De Inter-Amerikaanse Ontwikkelingsbank (IDB) heeft vandaag bekendgemaakt dat zij een lening van US$ 20 miljoen heeft goedgekeurd voor het uitvoeren van het tweede Basic Education Improvement Program (BEIP) in Suriname.
Ruim 90.000 studenten en 6500 docenten zullen profiteren van de verbeteringen in de toegankelijkheid, kwaliteit en rechtvaardigheid van het Surinaamse onderwijs in deze nieuwe fase van het BEIP. Er zal circa US$ 12 miljoen worden geïnvesteerd in de ontwikkeling van het curriculum en de schoolboeken voor de 7e en 8e leerjaren van het basisonderwijs (5e en 6e klas lagere school), opdat het niveau van het onderwijs van studenten wordt verbeterd. Deze fase sluit aan op een eerder programma, dat in 2003 met ondersteuning van de IDB werd gelanceerd en waarbij geleidelijk het curriculum en de schoolboeken voor alle andere voorschoolse en eerste leerjaren werden ontwikkeld. Het programma zal ook onderwijsgevenden voorzien in een opleiding in de nieuwe leermiddelen en de ontwikkeling van on-line leermethoden. Ongeveer US$ 5 miljoen zal worden aangewend om klaslokalen te renoveren en woningen op te zetten voor leraren op het platteland, waar de studenten het meest kwetsbaar zijn en het meeste risico lopen te verworden tot schoolverlater.
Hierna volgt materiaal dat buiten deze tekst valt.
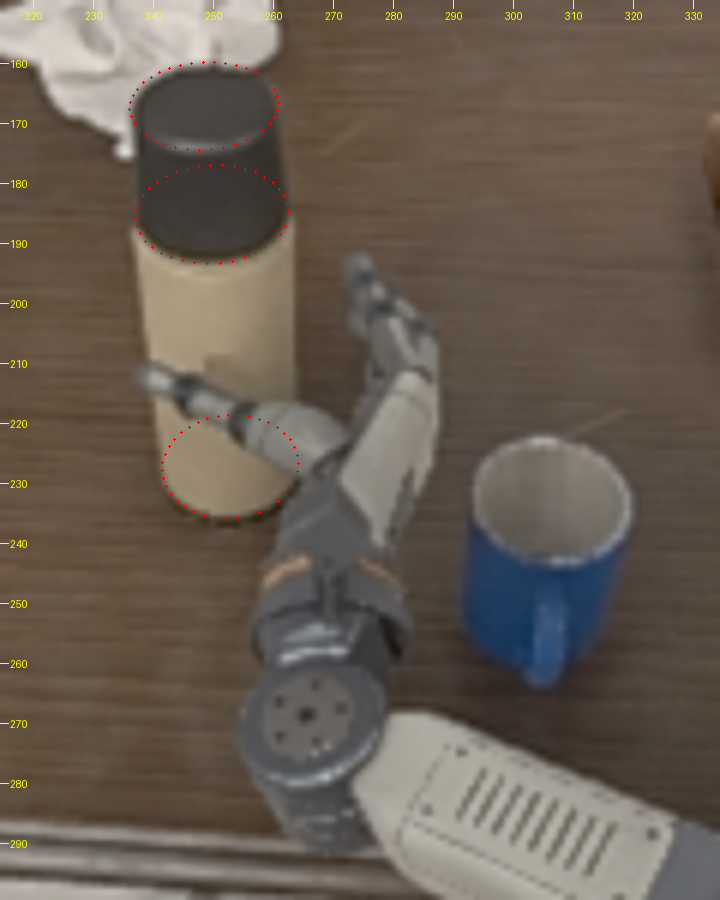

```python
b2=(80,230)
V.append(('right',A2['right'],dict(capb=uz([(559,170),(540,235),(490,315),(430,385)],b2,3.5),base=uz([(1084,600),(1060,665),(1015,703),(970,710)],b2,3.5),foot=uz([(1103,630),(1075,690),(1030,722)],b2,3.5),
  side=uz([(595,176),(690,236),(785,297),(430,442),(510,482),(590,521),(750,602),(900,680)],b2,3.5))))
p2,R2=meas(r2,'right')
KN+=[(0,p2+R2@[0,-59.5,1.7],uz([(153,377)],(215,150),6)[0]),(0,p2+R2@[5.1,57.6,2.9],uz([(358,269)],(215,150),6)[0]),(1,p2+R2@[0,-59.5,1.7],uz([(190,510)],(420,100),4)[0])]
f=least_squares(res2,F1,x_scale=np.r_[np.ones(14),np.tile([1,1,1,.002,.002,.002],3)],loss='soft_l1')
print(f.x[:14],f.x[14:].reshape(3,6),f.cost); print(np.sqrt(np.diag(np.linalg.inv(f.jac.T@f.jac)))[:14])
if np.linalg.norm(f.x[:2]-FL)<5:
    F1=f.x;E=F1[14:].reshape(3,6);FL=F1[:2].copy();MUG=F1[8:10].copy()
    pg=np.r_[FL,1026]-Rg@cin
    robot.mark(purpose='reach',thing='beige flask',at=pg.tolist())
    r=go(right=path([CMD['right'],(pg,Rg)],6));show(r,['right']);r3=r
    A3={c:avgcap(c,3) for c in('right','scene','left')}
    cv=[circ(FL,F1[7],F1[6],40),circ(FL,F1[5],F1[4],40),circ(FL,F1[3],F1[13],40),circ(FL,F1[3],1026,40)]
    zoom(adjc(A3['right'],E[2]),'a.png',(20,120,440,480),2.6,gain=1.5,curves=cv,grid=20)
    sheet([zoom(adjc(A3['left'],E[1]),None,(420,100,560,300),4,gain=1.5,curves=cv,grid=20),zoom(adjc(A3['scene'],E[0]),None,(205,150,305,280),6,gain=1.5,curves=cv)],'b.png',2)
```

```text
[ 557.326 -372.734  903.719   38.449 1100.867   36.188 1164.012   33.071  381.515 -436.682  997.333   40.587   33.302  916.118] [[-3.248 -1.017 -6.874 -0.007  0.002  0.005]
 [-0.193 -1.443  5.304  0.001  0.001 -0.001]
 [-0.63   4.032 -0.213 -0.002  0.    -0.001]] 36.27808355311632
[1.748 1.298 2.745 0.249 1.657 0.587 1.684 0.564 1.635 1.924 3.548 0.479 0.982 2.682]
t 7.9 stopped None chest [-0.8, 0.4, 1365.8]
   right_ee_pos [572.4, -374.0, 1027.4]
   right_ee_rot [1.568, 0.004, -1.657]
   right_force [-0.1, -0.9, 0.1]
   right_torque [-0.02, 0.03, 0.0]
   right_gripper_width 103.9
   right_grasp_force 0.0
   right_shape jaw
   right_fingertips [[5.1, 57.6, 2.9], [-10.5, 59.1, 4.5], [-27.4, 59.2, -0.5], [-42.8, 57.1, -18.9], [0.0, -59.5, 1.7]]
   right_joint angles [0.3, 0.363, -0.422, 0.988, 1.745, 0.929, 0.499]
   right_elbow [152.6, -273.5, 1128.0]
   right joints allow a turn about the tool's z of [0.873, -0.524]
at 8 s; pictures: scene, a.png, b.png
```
Als onderdeel van de verbetering van de infrastructuur, zullen de fondsen ook gebruikt worden om een pand op te zetten voor het Centrum voor Nascholing in Suriname (Cenasu). Daarmee zal er voldoende ruimte worden geboden voor de opleiding van leerkrachten en om andere professionele ontwikkelingsactiviteiten van de grond te krijgen. Cenasu heeft momenteel geen onderkomen. De IDB zal ook nauw samenwerken met ministerie van Onderwijs, Wetenschap en Cultuur om de capaciteit van haar diensten te versterken door middel van de aankoop van apparatuur en trainingen en om het ministerie te ondersteunen bij de dagelijkse werkzaamheden. Ongeveer US$ 2 miljoen zal gaan naar het verbeteren van deze capaciteiten. Het gefiatteerd project betreft multi-fase operatie over twee fasen verspreid over een periode van acht jaar (Fase I: 1-4 jaar; Fase II: 5-8 jaar). Fase I zal zich richten op de ontwikkeling van het curriculumkader voor het hele basisonderwijs en op het verhogen van de leerresultaten van de leerlingen in de rangen 1 tot en met 8. Fase II zal zich vooral richten op de verbetering van leerresultaten in de onderbouw van het voortgezette leerjaren van het basisonderwijs.